Каблуков
Шрифт:
Он написал дополнительный эпизод - для "Конюшни". Уже снималась, и никто его не просил, и никому не показал, а положил в стол - чтобы было наготове. Корреспонденту предлагают поехать со сборной в турне по Европе. Он в воодушевлении, все документы собраны, характеристики подписаны, приносит начальнику команды, который не что иное как представитель Комитета и не очень это и скрывает. Он просит корреспондента подписать бумагу о согласии во время поездки наблюдать за игроками и информировать об их моральном духе. Корреспондент, сперва с помощью демагогических уловок ("да я в таких делах лопух", "не по моим силам ответственность"), потом решительно отказывается. Тем не менее в турне его берут. Но по возвращении вызывают на Лубянку и угрожают, если он не пойдет на сотрудничество сейчас, пустить слух, основательно и убедительно разработанный, о его уже состоявшемся доносительстве как цене выезда за границу. На это он показывает сделанное непосредственно после тогдашнего разговора с начальником команды описание неудавшейся его вербовки и намекает о возможной, от него не зависящей утечке этих сведений в самиздат. Ему открыто говорят: вы понимаете, что мы можем вас и ликвидировать? Он достает из внутреннего кармана еще одну страничку предупреждение,
Эпизод выглядел не очень правдоподобно, но в случае шантажа со стороны Дрягина и тех, кто за ним, мог быть им предъявлен и, по замыслу Каблукова, должен был показать, что у него есть неплохая контригра. Никаких признаков, однако, такого рода намерений с их стороны не было. Скорей с его были признаки перегревшегося воображения. Не то научно-фантастическое, не то учебное кино на материале "Хроники текущих событий": как обезопаситься от дезинформации органов. Теперь, когда он держал это в ящике стола, на душе было еще более скверно. Его кислое настроение и беспокойство передавалось Тоне. Ему в голову приходили образы вроде: он еще ухаживает за Тоней, как до женитьбы, они все время гуляют, он ступает в жижу и, хотя оттирает башмак об траву и носовым платком, который потом выбросывает в урну, и газетой, которую из нее вынимает, ощущение замаранности и запаха преследует. Вполне вероятно, его одного, Тоня этого не замечает, но ухаживать в таком состоянии невозможно, и это в нем она замечает. Или: они вместе попадают в эту жижу, проваливаются, как тогда на стройке кооператива в Измайлове, и гадко на душе, как тогда, и, как тогда, вина его.

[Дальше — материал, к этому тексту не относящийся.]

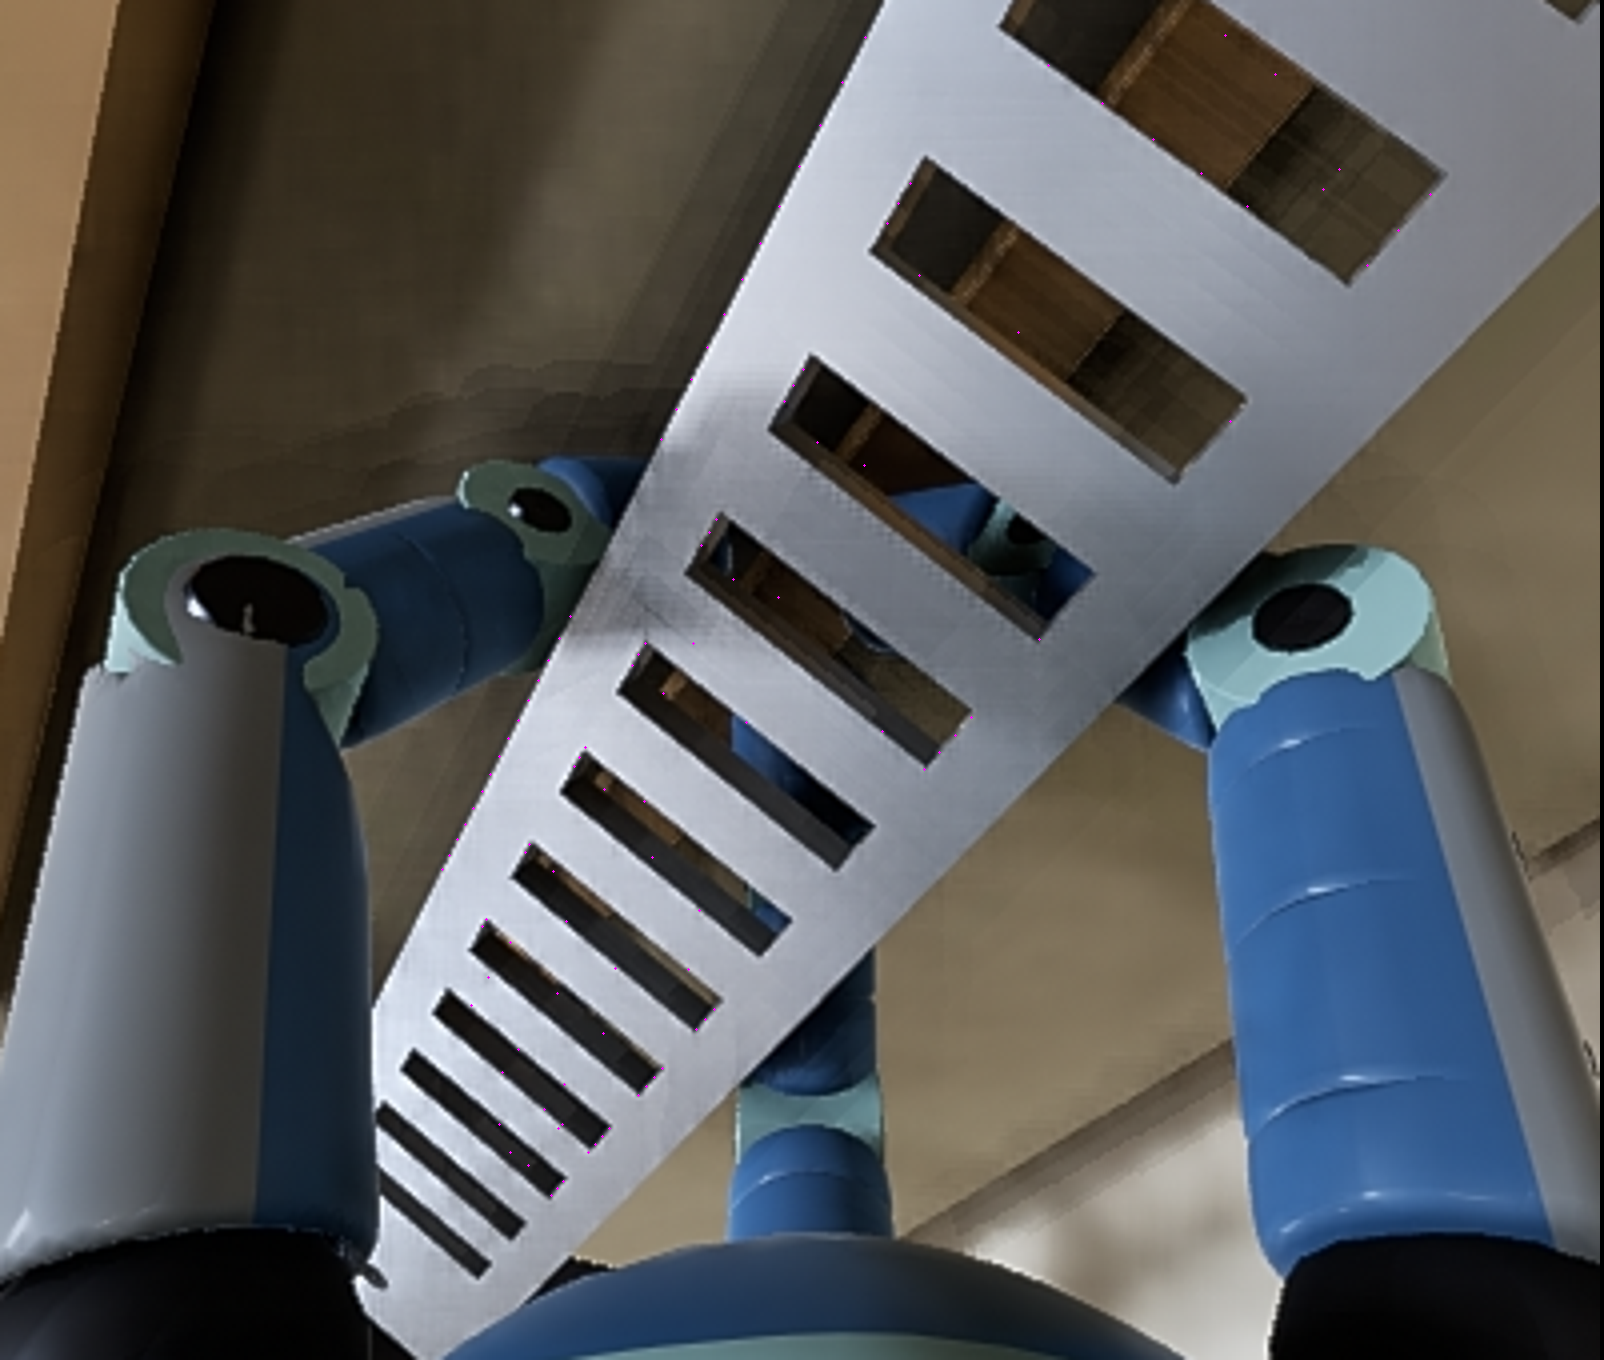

(Возможно, мультипликация. Две фигурки: пара влюбленных. Брусок магнита, раскрашенный пополам красным и синим, наводит в обоих разом то положительный заряд, то отрицательный. "Плюс" - радость, "минус" - горе. Набрав максимум интенсивности того или другого, фигурки начинают друг от друга отталкиваться. Но любовь - влечение, поэтому если до сих пор они только держались за руки, то сейчас изо всех сил стараются притянуть один другого.)
XVI
На ленинградских проводах Феликса Калерия Филипповна, когда Каблуков с ней поздоровался, пригласила его в гости, подчеркнуто: сказала, что имеет кое о чем с ним поговорить. И лучше без Тоши, поскольку предмет потребует той прямоты высказываний, которая наиболее удобна в разговоре наедине.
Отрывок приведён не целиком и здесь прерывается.